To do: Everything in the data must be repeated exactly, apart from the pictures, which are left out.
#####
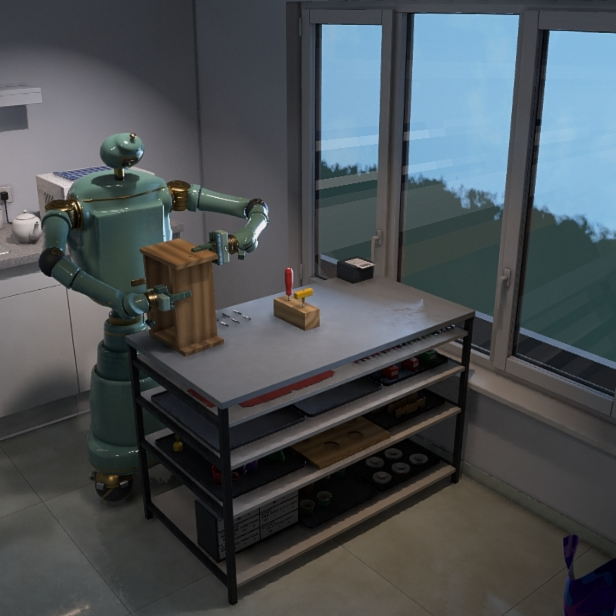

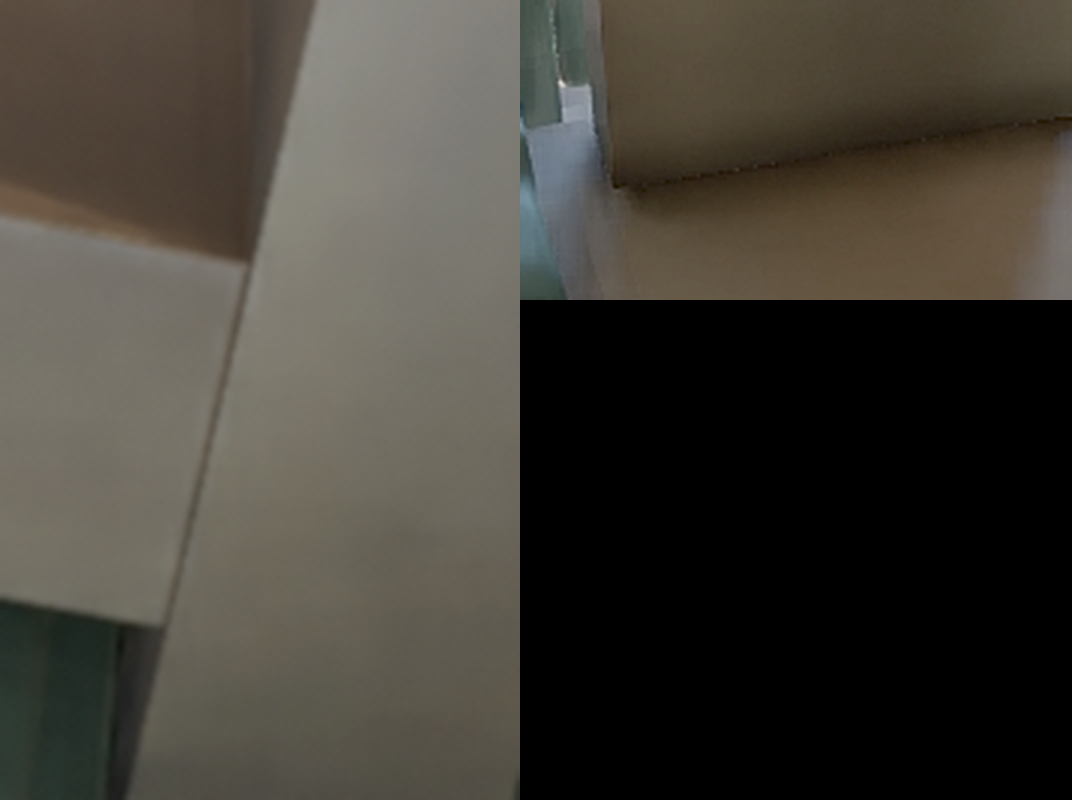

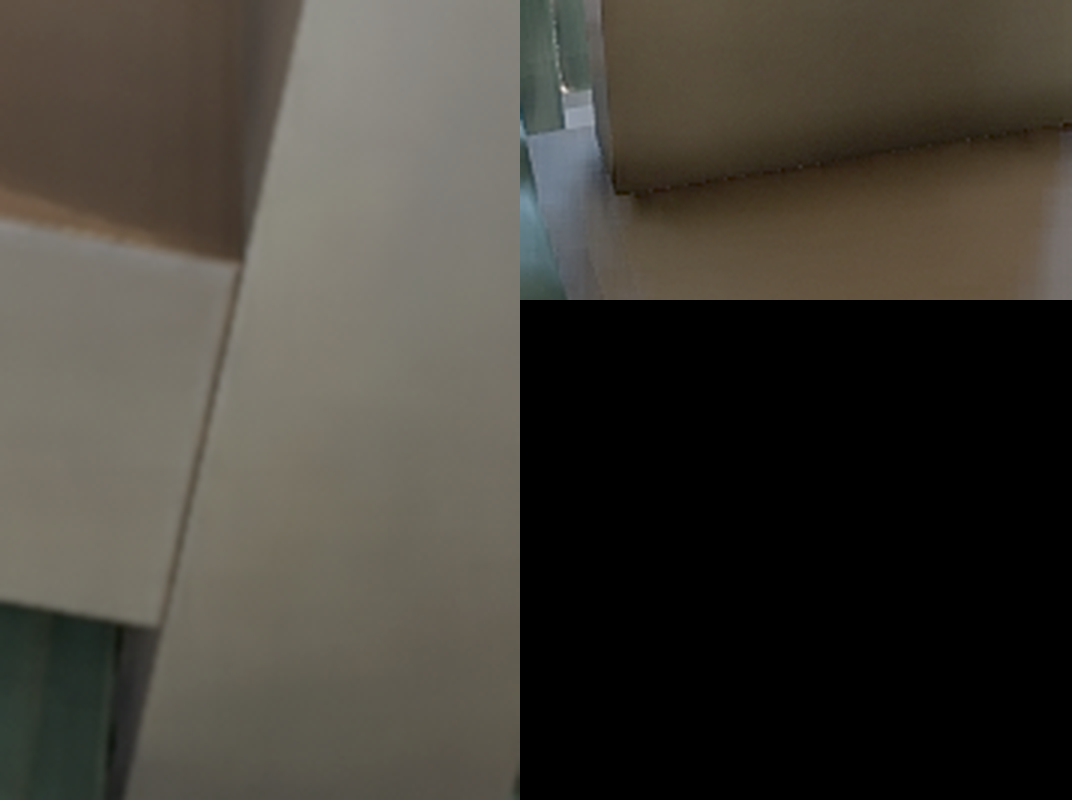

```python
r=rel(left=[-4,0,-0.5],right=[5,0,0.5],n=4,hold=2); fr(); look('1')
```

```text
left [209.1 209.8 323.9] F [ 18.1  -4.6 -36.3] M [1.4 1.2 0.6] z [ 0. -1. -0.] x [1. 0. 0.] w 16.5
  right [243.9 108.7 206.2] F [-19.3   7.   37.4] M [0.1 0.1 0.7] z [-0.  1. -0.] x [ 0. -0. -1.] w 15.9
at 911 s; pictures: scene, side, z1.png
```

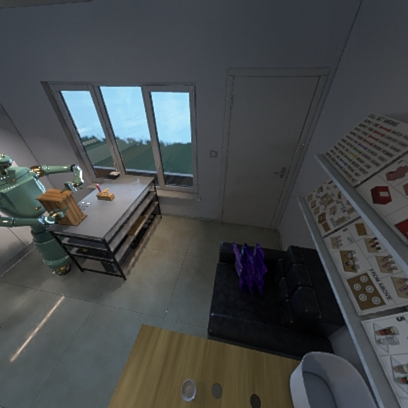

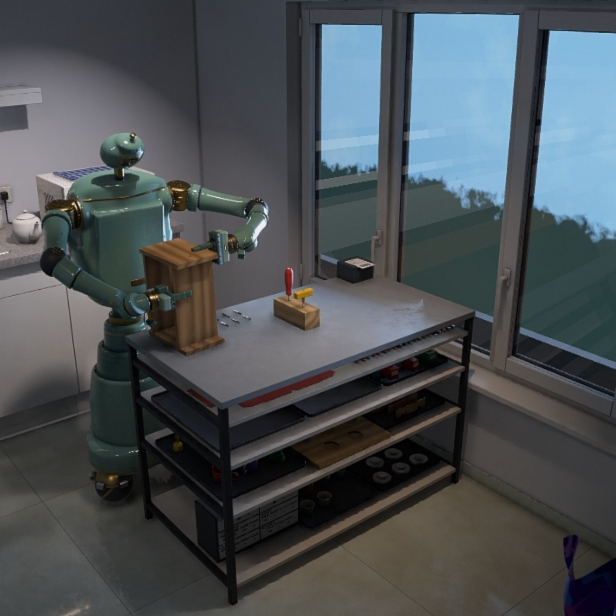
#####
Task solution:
```python
r=rel(left=[-4,0,-0.5],right=[5,0,0.5],n=4,hold=2); fr(); look('1')
```

```text
left [209.1 209.8 323.9] F [ 18.1  -4.6 -36.3] M [1.4 1.2 0.6] z [ 0. -1. -0.] x [1. 0. 0.] w 16.5
  right [243.9 108.7 206.2] F [-19.3   7.   37.4] M [0.1 0.1 0.7] z [-0.  1. -0.] x [ 0. -0. -1.] w 15.9
at 911 s; pictures: scene, side, z1.png
```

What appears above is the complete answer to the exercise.